Confissão, desistência e transação no caso de litisconsórcio

1 - No caso de litisconsórcio voluntário, é livre a confissão, a desistência e a transação individual, limitada ao interesse de

cada um na causa.

2 - No caso de litisconsórcio necessário, a confissão, a desistência ou a transação de algum dos litisconsortes só produz

efeitos quanto a custas, seguindo-se o disposto no n.º 2 do artigo 528.º.

Artigo 289.º

Limites objetivos da confissão, desistência e transação

1 - Não é permitida confissão, desistência ou transação que importe a afirmação da vontade das partes relativamente a

direitos indisponíveis.

2 - É livre, porém, a desistência nas ações de divórcio e de separação de pessoas e bens.

Artigo 290.º

Como se realiza a confissão, desistência ou transação

1 - A confissão, a desistência ou a transação podem fazer-se por documento autêntico ou particular, sem prejuízo das

exigências de forma da lei substantiva, ou por termo no processo.

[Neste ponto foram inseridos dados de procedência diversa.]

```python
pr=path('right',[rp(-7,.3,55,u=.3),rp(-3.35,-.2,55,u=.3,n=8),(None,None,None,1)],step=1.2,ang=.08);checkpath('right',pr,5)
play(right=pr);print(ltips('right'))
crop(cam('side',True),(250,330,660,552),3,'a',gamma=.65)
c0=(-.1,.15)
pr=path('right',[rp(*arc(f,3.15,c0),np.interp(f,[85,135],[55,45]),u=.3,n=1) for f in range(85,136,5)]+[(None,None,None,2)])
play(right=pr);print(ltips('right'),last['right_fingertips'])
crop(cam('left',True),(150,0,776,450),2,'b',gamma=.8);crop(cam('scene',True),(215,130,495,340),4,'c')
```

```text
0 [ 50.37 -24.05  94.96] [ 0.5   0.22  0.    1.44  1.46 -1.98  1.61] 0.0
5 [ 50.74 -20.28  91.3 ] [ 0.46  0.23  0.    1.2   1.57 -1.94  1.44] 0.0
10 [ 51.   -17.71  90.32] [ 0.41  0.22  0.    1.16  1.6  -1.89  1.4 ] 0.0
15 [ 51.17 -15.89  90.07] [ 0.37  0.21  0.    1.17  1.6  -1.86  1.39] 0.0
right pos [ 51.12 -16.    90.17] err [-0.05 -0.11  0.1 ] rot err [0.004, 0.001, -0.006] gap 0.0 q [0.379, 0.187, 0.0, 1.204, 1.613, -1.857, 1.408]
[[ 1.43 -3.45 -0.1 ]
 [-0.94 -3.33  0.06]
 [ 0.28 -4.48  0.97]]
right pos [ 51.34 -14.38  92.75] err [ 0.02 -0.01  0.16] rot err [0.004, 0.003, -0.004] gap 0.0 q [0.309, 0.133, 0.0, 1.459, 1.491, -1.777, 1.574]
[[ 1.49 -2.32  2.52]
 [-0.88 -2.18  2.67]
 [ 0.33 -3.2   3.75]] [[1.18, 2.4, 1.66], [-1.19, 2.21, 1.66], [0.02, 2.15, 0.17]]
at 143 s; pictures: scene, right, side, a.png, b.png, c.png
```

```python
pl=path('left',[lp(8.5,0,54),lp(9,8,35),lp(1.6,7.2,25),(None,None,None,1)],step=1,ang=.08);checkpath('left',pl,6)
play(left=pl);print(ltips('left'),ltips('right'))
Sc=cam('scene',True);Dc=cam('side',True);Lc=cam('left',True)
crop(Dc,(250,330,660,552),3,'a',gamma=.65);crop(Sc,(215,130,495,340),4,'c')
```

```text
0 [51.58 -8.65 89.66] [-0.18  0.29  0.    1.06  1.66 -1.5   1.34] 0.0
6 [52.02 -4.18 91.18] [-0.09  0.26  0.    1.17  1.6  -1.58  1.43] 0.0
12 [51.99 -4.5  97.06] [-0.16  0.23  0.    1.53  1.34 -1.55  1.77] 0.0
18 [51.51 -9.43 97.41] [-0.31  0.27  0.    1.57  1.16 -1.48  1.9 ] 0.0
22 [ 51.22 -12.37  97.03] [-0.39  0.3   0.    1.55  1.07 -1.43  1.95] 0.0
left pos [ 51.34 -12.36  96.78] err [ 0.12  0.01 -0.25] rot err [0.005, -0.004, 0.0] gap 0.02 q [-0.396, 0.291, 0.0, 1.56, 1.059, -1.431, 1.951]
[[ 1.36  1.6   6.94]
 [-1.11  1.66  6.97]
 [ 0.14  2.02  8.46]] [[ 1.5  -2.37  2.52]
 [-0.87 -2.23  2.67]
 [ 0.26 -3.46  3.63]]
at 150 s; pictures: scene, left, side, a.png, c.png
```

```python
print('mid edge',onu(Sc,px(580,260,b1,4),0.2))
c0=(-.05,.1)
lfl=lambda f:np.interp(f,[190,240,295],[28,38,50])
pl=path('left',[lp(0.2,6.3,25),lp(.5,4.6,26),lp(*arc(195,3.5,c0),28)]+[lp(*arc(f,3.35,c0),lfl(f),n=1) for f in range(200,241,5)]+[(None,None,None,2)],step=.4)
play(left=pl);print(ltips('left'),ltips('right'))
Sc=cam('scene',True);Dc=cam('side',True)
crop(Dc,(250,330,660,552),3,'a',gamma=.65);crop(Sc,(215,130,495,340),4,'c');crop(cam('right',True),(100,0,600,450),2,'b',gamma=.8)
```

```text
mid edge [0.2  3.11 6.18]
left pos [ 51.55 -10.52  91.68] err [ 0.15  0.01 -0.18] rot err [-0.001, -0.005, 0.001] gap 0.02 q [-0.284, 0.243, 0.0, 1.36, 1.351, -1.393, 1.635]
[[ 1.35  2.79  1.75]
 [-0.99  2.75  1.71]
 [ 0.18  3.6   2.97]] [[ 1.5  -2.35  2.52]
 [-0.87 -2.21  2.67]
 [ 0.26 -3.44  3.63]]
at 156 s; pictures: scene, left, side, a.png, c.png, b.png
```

2 - O termo é tomado pela secretaria a simples pedido verbal dos interessados.

3 - Lavrado o termo ou junto o documento, examina-se se, pelo seu objeto e pela qualidade das pessoas que nela

intervieram, a confissão, a desistência ou a transação é válida, e, no caso afirmativo, assim é declarado por sentença,

condenando-se ou absolvendo-se nos seus precisos termos.

4 - A transação pode também fazer-se em ata, quando resulte de conciliação obtida pelo juiz; em tal caso, limita-se este a

homologá-la por sentença ditada para a ata, condenando nos respetivos termos.

Artigo 291.º

Nulidade e anulabilidade da confissão, desistência ou transação

1 - A confissão, a desistência e a transação podem ser declaradas nulas ou anuladas como os outros atos da mesma

natureza, sendo aplicável à confissão o disposto no n.º 2 do artigo 359.º do Código Civil.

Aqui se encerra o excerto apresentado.